The oxygen-derived free radidicals induced lipid peroxidation reaction of polyvalent unsaturated fatty acid at plasmalemma, which developed lipid peroxidation products, such as MDA. So the MDA levels of sample serum showed the degree of lipid peroxidation injury of liver. The levels of MDA in ischemic reperfusion injury group at different time points were significantly higher than those in control (P < 0.01). The levels of MDA increased gradually after reperfusion, reached the peak 6 h after reperfusion, and then decreased. The levels of MDA in TNFα antibody treatment group were remarkably lower than those in ischemic reperfusion injury group (P < 0.01). The levels of MDA in TNFα antibody and ulinastatin treatment group were lower than those in ischemic reperfusion injury group and TNFα antibody treatment group (P < 0.01). (Figures 1 and 2).

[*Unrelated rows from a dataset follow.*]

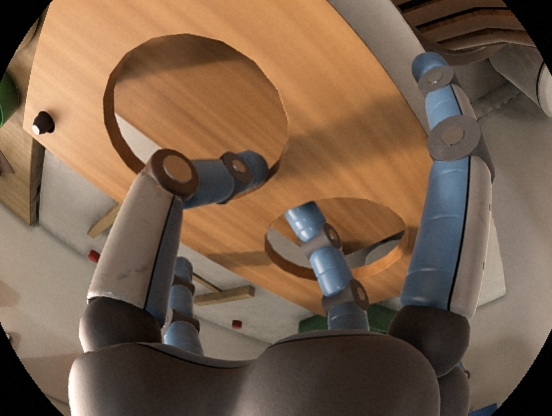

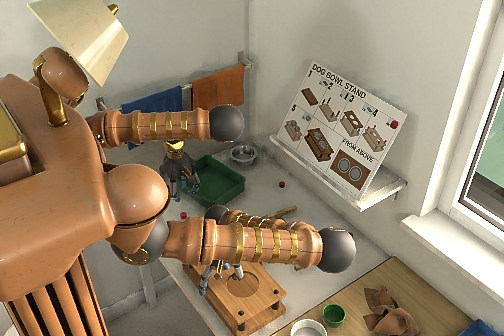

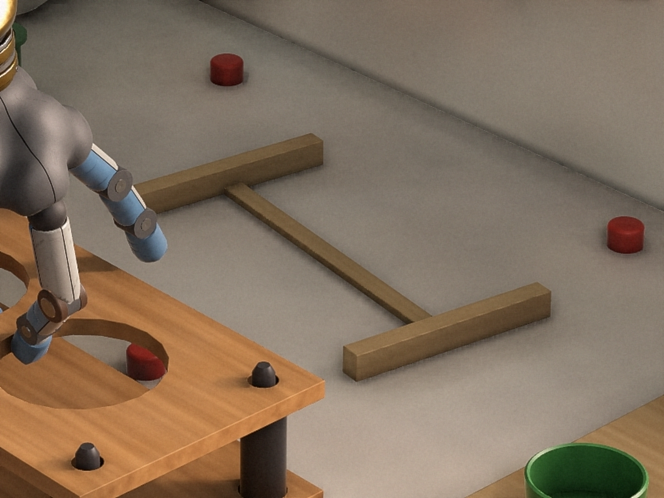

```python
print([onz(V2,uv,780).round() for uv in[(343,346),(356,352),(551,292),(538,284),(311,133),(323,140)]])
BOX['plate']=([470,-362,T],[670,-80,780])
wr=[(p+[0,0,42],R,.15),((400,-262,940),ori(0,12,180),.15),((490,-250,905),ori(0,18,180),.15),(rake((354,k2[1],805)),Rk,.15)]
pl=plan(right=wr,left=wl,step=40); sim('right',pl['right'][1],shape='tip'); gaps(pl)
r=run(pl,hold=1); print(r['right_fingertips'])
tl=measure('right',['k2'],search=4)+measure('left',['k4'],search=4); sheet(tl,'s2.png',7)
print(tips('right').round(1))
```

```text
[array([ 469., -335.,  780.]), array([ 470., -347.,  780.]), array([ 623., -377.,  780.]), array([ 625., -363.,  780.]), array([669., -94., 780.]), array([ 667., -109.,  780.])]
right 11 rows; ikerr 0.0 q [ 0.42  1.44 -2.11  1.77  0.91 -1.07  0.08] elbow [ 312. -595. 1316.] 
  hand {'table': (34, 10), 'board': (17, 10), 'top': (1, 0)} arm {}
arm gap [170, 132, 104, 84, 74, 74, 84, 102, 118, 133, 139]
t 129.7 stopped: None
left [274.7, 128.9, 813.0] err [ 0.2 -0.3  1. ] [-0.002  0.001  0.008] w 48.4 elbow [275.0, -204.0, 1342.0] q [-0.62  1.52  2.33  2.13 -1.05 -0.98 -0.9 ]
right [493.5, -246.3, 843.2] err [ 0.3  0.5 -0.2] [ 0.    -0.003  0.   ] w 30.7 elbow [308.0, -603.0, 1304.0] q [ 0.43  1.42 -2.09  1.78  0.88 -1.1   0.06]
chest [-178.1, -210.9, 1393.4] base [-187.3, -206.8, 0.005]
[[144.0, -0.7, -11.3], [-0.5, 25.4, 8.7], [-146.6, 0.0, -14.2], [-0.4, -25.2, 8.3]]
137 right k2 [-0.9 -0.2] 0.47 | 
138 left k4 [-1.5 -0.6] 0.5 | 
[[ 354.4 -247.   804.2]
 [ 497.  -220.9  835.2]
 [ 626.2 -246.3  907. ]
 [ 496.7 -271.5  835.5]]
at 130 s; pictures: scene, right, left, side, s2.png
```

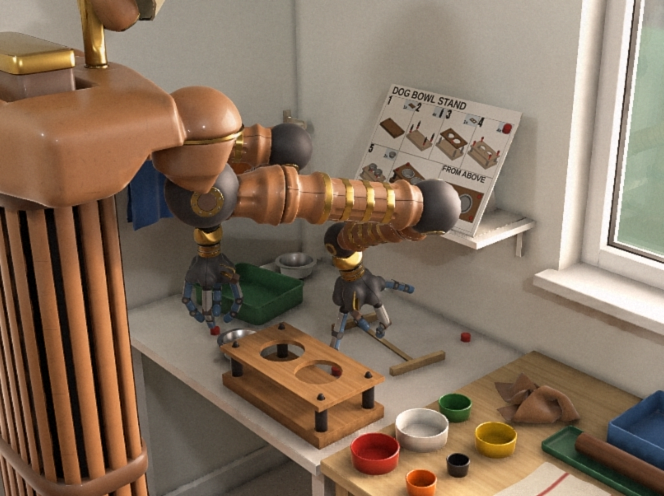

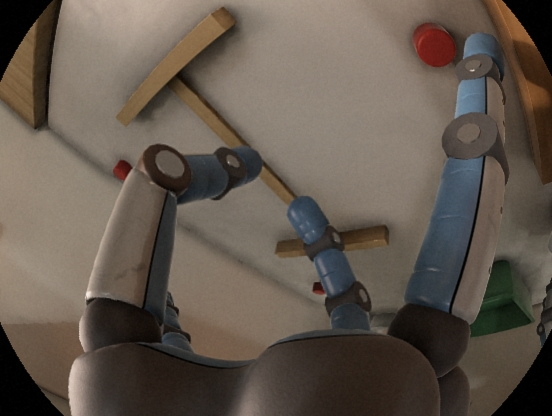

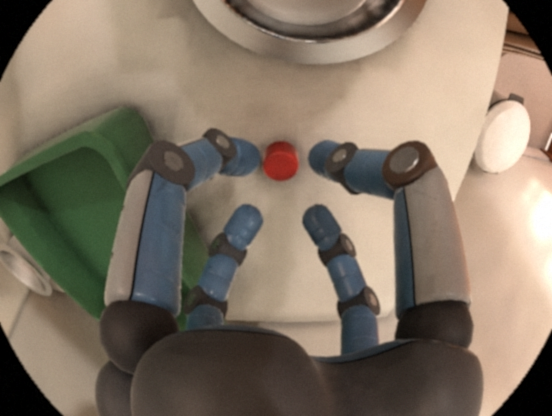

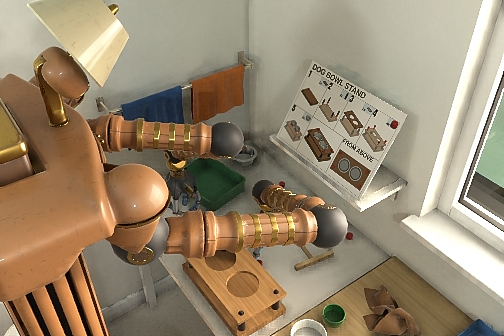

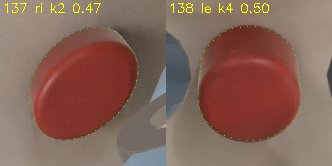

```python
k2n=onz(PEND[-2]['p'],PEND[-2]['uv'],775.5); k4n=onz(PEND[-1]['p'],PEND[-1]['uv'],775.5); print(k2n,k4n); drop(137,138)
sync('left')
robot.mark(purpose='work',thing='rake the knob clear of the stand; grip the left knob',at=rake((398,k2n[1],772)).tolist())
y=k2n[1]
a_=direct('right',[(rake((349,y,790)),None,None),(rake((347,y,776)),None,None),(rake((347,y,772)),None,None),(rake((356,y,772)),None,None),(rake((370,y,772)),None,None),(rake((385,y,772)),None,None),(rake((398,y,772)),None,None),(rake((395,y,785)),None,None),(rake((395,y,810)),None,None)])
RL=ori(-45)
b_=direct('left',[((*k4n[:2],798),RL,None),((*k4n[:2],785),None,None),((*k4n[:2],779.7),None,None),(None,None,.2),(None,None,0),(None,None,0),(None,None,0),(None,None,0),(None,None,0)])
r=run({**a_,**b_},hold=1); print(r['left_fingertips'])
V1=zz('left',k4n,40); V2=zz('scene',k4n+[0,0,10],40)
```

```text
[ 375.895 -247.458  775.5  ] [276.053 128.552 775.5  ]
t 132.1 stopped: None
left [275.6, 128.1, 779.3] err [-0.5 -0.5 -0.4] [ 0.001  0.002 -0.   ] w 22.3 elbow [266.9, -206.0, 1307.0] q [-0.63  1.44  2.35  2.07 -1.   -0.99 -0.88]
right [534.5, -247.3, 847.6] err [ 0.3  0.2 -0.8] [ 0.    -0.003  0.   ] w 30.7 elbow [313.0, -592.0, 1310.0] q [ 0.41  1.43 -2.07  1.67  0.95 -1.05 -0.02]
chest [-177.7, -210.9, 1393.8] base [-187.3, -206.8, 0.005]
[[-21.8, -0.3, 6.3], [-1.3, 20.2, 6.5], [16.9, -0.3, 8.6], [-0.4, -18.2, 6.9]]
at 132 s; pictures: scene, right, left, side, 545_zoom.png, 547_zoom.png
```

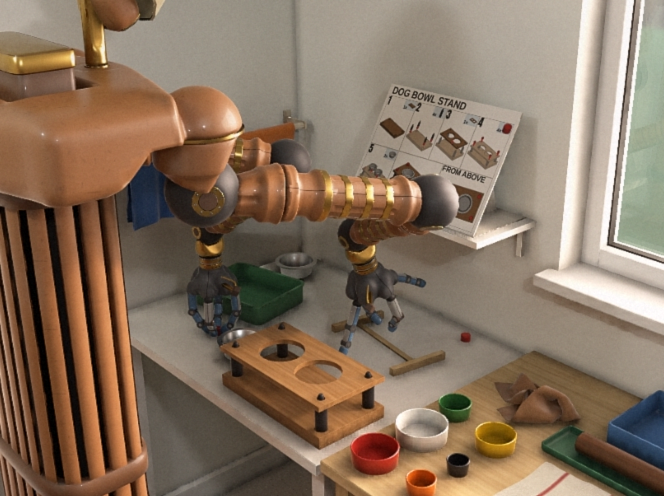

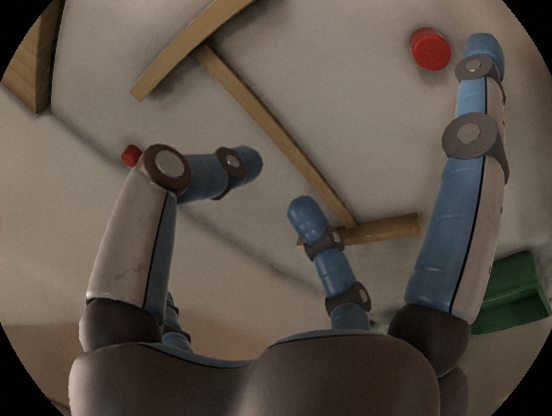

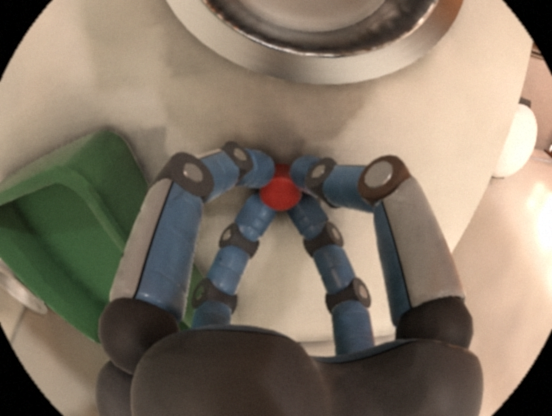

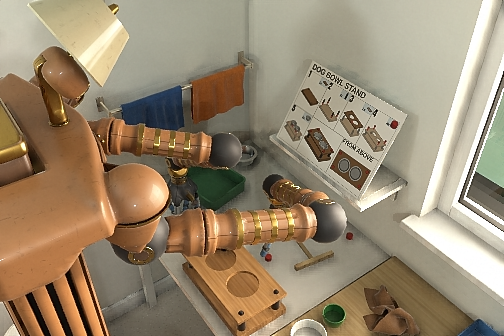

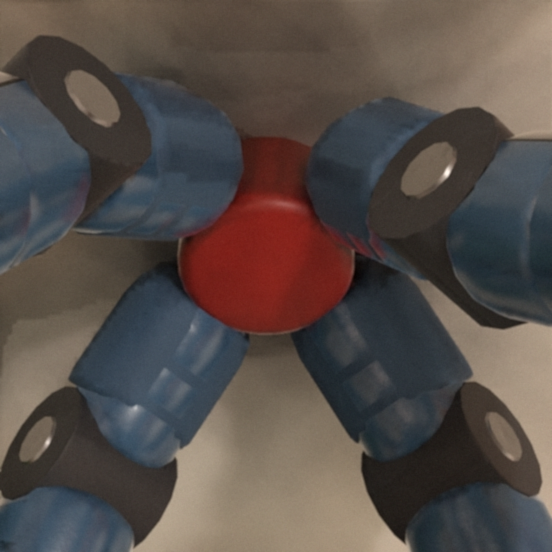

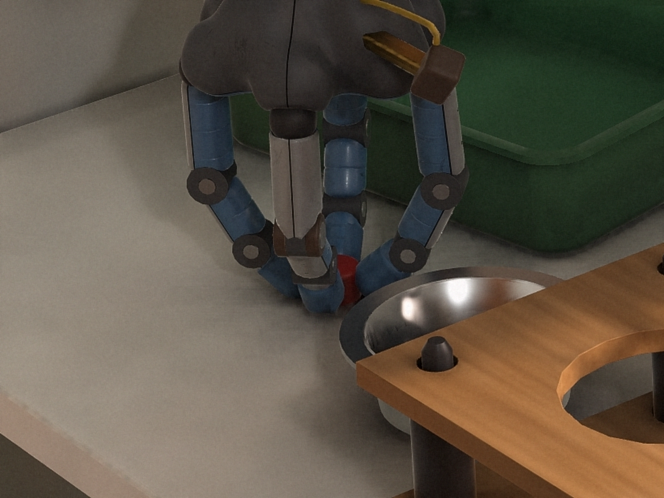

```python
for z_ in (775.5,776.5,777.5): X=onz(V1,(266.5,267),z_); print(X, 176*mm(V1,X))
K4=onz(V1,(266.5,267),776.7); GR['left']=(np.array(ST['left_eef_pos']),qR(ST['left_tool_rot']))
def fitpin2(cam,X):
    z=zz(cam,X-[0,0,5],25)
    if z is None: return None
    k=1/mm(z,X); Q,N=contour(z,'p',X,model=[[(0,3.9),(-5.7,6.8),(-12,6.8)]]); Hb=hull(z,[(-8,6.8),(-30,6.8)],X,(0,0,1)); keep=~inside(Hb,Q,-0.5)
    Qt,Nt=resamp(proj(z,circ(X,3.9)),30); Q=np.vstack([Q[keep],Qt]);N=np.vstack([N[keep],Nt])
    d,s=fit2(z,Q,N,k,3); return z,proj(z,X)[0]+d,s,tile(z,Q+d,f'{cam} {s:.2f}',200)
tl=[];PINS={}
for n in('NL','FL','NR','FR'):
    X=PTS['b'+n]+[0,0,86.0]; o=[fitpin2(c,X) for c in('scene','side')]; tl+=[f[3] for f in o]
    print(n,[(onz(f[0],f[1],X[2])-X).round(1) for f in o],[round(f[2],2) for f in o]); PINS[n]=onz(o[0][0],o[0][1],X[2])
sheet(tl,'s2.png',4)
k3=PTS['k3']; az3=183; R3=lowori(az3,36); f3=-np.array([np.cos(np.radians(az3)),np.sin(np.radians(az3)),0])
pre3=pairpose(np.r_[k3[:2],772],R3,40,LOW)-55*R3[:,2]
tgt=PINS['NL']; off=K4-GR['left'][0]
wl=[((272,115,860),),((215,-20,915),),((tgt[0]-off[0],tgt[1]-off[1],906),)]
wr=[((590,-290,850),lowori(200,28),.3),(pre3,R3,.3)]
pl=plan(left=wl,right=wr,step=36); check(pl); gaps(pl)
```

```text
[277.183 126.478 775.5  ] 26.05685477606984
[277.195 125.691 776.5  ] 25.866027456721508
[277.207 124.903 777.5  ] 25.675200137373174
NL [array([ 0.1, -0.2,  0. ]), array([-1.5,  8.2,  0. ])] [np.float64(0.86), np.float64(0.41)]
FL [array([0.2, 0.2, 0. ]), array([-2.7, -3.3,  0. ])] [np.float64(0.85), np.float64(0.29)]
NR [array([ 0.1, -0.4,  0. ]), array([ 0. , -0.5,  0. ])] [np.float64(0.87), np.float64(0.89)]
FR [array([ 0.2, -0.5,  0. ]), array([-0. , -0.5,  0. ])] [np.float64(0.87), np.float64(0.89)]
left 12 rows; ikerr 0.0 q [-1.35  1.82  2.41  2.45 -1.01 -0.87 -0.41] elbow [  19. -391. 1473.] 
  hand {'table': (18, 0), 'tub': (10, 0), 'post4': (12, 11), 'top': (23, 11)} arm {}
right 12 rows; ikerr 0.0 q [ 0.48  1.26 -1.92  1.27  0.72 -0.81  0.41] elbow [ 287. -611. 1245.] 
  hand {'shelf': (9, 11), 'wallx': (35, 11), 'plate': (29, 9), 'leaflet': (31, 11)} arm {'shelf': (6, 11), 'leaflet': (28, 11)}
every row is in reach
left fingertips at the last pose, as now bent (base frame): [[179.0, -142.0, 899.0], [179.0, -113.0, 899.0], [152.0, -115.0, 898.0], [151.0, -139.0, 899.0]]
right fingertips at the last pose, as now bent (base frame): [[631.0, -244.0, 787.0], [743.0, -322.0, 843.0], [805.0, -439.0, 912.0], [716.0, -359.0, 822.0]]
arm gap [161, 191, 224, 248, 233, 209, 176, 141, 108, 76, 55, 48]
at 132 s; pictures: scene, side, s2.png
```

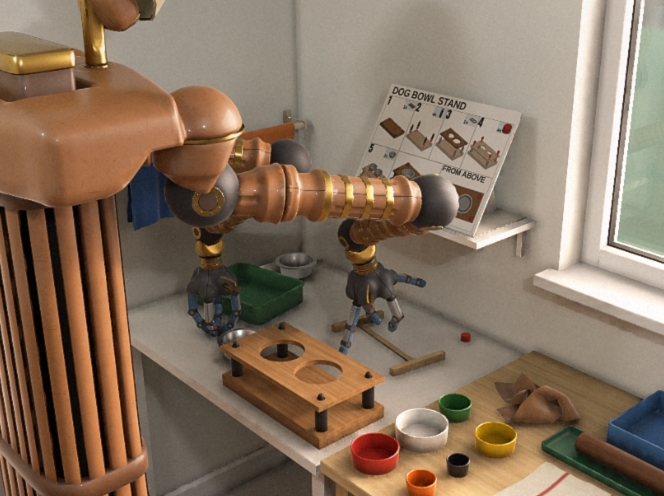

The blood stream in middle and left lobes of livers of rats was reperfused 1 h after blocked for 60 min. In ischemic reperfusion injury group, the middle and left lobes of livers were found to be swollen and faint. HE staining showed disorganized hepatic lobules and extensive hepatocytic edema with various degrees of vacuolation and lamellar necrosis. The liver tissues in TNFα antibody treatment group and in TNFα antibody + ulinastatin treatment group were found to insignificantly swollen and faint in appearance. HE staining showed a sprinkle of hepatocytic edema without vacuolation and lamellar necrosis. (Figures 3 and 4).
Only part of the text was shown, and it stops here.